The recently formed south polar vortex stands out in the color-swaddled atmosphere of Saturn's largest moon, Titan, in this natural color view from NASA's Cassini spacecraft.
Credit: NASA/JPL-Caltech/Space Science Institute
Images and data from NASA's Cassini spacecraft show that an icy cloud is growing over the south pole of Saturn's largest moon, Titan, hinting that a seven-year fall has taken hold on the celestial body's southern hemisphere.
Researchers don't know what the budding cloud is made of, but the same icy haze has been clearing over Titan's north pole, where it is springtime.
"We associate this particular kind of ice cloud with winter weather on Titan, and this is the first time we have detected it anywhere but the north pole," Donald E. Jennings, of NASA's Goddard Space Flight Center in Greenbelt, Md., said in a statement. The research by Jennings and his colleagues is based on observations with the composite infrared spectrometer (CIRS) on the Cassini probe, which has been studying Saturn for nearly a decade.

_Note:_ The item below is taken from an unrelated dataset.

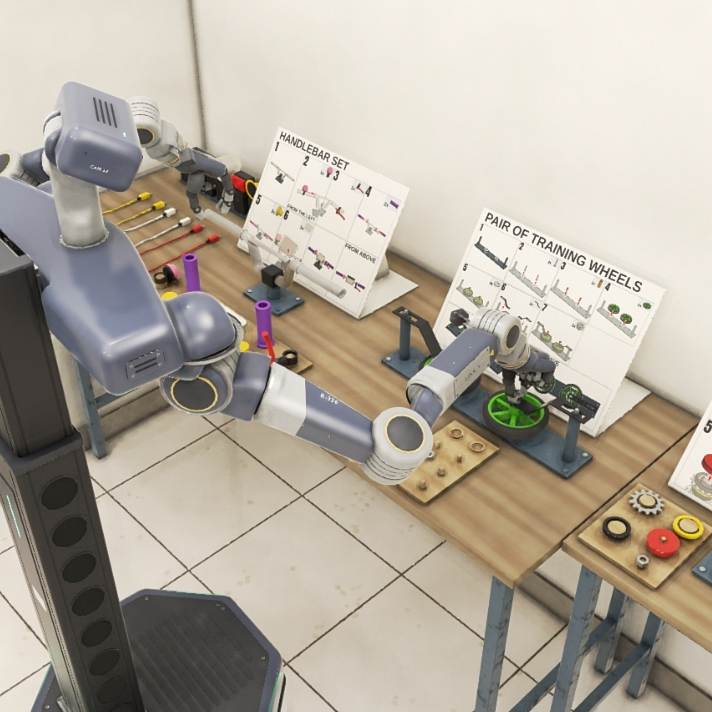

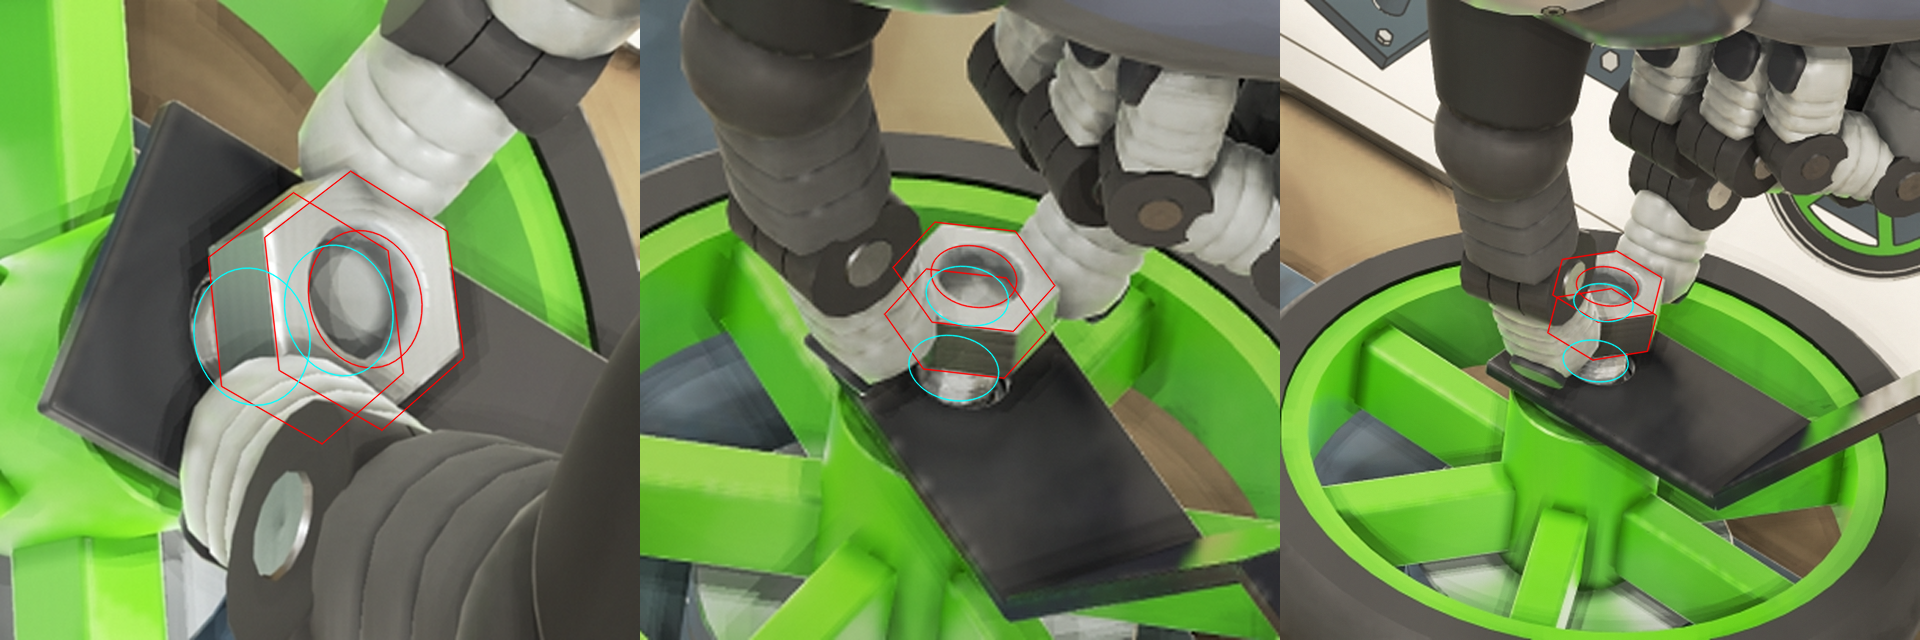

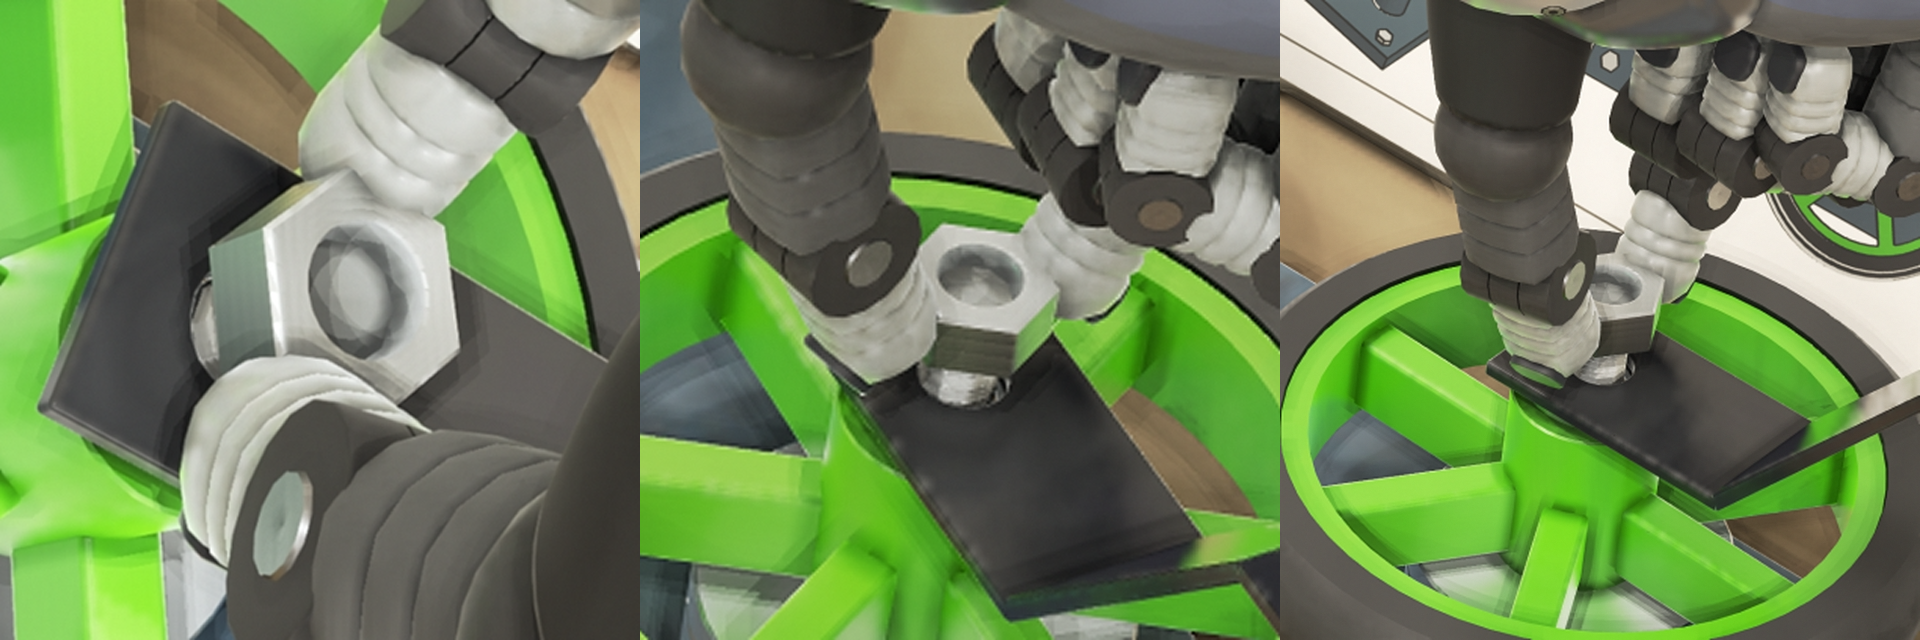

Titan is the second-largest moon in the solar system and the only one with clouds and a dense, planet-like atmosphere. Earlier observations by Cassini showed that warm air from Titan's southern hemisphere was rising high in its atmosphere and then being dumped over the moon's north pole, where it cooled and descended, forming an icy cloud. (The pattern is similar to the Hadley cell on Earth, which transports heat from the tropics to the subtropics.)
The new Cassini observations suggest this large-scale pattern of air flow over Titan has reversed direction, and winter is coming for the moon's southern hemisphere.
Titan's north pole officially began its transition from winter to spring in August 2009, and the researchers now believe that the circulation shift occurred that year. But the southern ice cloud wasn't spotted until July 2012, and scientists only saw the first hints of the change over the south pole in early 2012, when Cassini detected a high-altitude "haze hood," a swirling polar vortex and other features linked to cold weather.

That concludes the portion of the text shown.